= The Waltz of the Toreadors =

The Waltz of the Toreadors (La Valse des toréadors) is a 1951 play by Jean Anouilh.

==Plot==
This bitter farce is set in 1910 France and focuses on General Léon Saint-Pé and his infatuation with Ghislaine, a woman with whom he danced at a garrison ball some 17 years earlier. Because of the General's commitment to his marriage, the couple's love remained unconsummated. Now faced by the reality of retirement with his hypochondriac wife, the General finds himself lost in fond memories of his old flirtation. When Ghislaine suddenly reappears, he is delighted — until he finds himself competing for her hand with a considerably younger suitor.

==Background==
The General and his mad wife had previously appeared in Anouilh's 1948 play Ardèle ou la Marguerite, and a further variant on the character appeared in the 1958 comedy L'Hurluberlu, ou le Réactionnaire amoureux. By the time of Anouilh's last play, Le Nombril (1981), Léon St Pé had transformed into a grouchy and unfashionable old playwright intended by Anouilh as a cynical self-portrait.

==Stage productions==
The Waltz of the Toreadors premiered in Paris at the Comédie des Champs-Elysées on 8 January 1952, with Claude Sainval and Marie Ventura in the leading roles. Four years later, it premiered in London in an English translation by Lucienne Hill. Directed by Peter Hall, the production opened at the Arts Theatre on 24 February 1956, then transferred to the larger Criterion Theatre on 27 March, running in all for 700 performances. The cast included Welsh character actor Hugh Griffith as the General and Beatrix Lehmann as Mme St Pé, with Brenda Bruce as Ghislaine and Trader Faulkner as Gaston. For part of the Criterion run, Renée Asherson took over as Ghislaine.
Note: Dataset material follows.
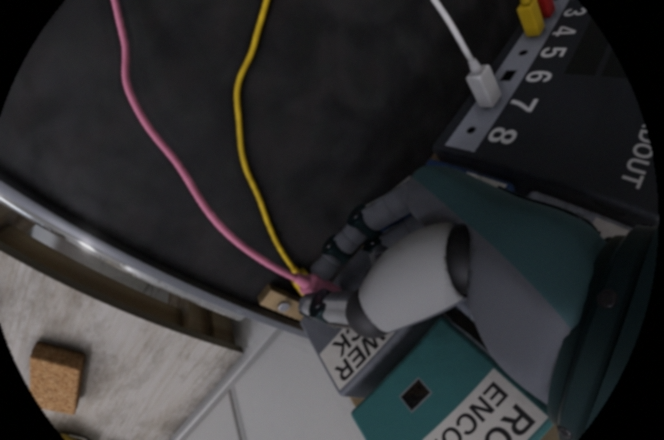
"This is an extraordinary work," claimed T C Worsley in the New Statesman. "It is at the same time wildly comic and savagely cruel; it moves with a virtuoso's freedom up and down the emotional scale from pure farce at one extreme to real pathos at the other. There are scenes of pure horror and there are scenes of pure comedy, and M Anouilh modulates between them with an absolutely sure touch." According to the News Chronicle, "the play, though deplorable, is a bit of a masterpiece." "This farce," added The Times, "has a bitter, some will say sour, flavour, but even those who resent its hard realism will be highly amused in spite of themselves, for a resourceful wit is supported by a brilliant sense of the theatre."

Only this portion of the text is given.